Et moi donc ? Chaque matin je devrais m’émerveiller comme un enfant pour tout ce qui m’est donné « gratuitement », par grâce, et le reconnaître aussi devant Dieu. Je devrais noter dans mon Journal quotidien tous ces moments de grâce. Non seulement ceux que je perçois moi-même et qui me concernent, mais tous ceux qui illuminent mon chemin, quelles que soient la nature et l’origine de leur source lumineuse.

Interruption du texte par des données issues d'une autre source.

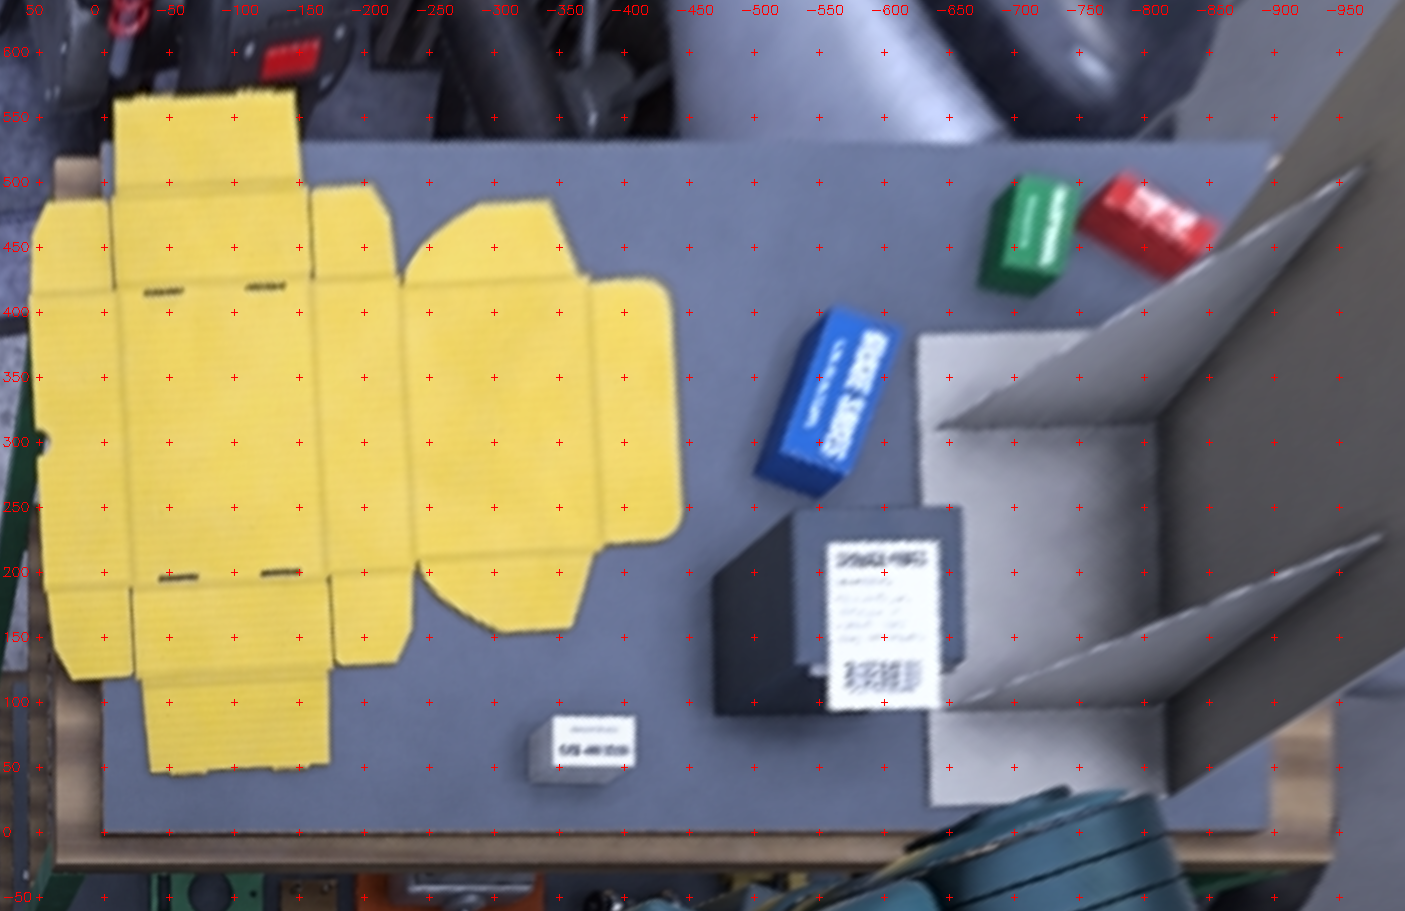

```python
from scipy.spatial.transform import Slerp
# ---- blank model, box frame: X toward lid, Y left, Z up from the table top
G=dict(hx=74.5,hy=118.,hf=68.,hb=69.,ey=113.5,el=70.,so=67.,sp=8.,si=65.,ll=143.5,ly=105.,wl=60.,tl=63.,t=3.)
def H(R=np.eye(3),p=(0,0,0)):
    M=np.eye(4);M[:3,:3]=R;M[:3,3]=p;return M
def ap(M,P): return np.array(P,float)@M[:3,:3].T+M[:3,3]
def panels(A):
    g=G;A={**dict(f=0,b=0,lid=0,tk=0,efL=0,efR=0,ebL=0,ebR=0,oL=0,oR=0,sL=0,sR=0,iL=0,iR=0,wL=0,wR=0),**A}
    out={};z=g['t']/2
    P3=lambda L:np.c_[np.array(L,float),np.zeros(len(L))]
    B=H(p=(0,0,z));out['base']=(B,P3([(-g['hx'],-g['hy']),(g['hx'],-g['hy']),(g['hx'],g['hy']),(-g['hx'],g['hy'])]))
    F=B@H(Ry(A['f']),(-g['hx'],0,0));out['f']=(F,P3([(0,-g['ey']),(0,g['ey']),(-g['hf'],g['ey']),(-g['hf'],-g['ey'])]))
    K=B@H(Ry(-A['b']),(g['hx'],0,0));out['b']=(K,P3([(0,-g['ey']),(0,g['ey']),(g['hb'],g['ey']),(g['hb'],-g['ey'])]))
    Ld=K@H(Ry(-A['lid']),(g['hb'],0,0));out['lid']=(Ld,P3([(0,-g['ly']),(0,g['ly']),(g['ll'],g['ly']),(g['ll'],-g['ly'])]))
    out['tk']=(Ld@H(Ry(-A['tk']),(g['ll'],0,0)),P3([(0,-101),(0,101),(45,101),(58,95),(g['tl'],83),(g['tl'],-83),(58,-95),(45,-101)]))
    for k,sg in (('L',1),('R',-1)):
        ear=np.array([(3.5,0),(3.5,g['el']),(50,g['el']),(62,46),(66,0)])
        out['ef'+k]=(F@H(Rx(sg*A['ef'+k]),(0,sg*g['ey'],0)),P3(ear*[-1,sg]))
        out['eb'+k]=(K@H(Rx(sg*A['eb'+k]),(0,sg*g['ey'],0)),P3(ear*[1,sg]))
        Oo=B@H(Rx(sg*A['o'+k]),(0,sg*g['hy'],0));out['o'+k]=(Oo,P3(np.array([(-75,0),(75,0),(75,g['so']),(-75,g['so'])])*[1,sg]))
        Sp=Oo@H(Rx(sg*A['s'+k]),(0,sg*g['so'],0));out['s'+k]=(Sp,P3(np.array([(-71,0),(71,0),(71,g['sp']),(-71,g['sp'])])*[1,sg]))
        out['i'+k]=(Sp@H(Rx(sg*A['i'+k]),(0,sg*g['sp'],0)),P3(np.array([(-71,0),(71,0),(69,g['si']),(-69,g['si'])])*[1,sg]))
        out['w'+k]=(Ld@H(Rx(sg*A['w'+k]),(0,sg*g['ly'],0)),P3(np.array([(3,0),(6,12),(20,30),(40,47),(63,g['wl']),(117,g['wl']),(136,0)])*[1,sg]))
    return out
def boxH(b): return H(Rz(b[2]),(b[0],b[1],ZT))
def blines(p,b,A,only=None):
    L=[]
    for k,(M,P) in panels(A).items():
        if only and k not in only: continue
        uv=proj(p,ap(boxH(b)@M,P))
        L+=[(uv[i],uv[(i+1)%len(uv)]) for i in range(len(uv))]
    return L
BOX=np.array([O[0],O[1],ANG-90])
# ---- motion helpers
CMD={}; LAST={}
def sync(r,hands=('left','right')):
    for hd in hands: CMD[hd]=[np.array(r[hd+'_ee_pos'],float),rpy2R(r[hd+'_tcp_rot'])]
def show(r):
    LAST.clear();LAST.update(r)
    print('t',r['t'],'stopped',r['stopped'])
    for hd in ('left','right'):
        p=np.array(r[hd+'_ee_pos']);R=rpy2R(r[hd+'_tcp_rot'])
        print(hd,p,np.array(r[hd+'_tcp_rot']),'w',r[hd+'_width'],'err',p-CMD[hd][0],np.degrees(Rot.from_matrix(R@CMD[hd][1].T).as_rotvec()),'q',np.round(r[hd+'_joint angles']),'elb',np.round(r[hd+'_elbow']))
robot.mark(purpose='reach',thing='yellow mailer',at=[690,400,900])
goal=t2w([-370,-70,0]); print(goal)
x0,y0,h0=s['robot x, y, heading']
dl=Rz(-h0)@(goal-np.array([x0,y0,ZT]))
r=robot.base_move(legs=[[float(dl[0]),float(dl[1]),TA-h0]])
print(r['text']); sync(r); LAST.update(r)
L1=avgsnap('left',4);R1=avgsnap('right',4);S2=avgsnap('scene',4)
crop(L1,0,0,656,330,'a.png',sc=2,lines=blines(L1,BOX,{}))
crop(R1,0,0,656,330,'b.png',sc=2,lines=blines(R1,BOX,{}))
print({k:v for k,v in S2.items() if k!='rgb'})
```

Ceci dit, j’ai été tout de même surpris par la décision prise par Antoine Nouis de démissionner de la charge pastorale pour laquelle il était reconnu et rétribué par l’Eglise réformée unie de France. Une démarche qui m’a paru contredire ses affirmations sur la fidélité. En fait, il ne démissionne pas de sa pastorale, mais de l’administration d’une Eglise repliée sur elle-même, incapable, selon lui, de se renouveler. Le jugement qui a conduit à cette décision n’appartient qu’à lui. Sans trop de finesse, un autre dirait plutôt : « Cette Eglise demeure ma mère, même s’il lui arrive parfois, hélas, de se comporter comme une p… ».
Qui suis-je pour la condamner ? Je ne me sens pas le droit de me dissocier des frères et des sœurs qui ont reçu d’elle le même baptême, sur lesquels a été invoqué le même Esprit.
En aucune façon ma remarque ne voudrait décourager une personne à entreprendre la lecture de ce livre simple, sans érudition inutile et qui concerne tout croyant. Paroles d’un sage dont tout humain peut tirer profit. Il permet aussi de connaître le contenu de la foi et le comportement des ministres de nos Eglises chrétiennes, sans exclure les rabbins de tous les âges dont les propos sont souvent cités dans ce modeste ouvrage. Un modèle d’œcuménisme.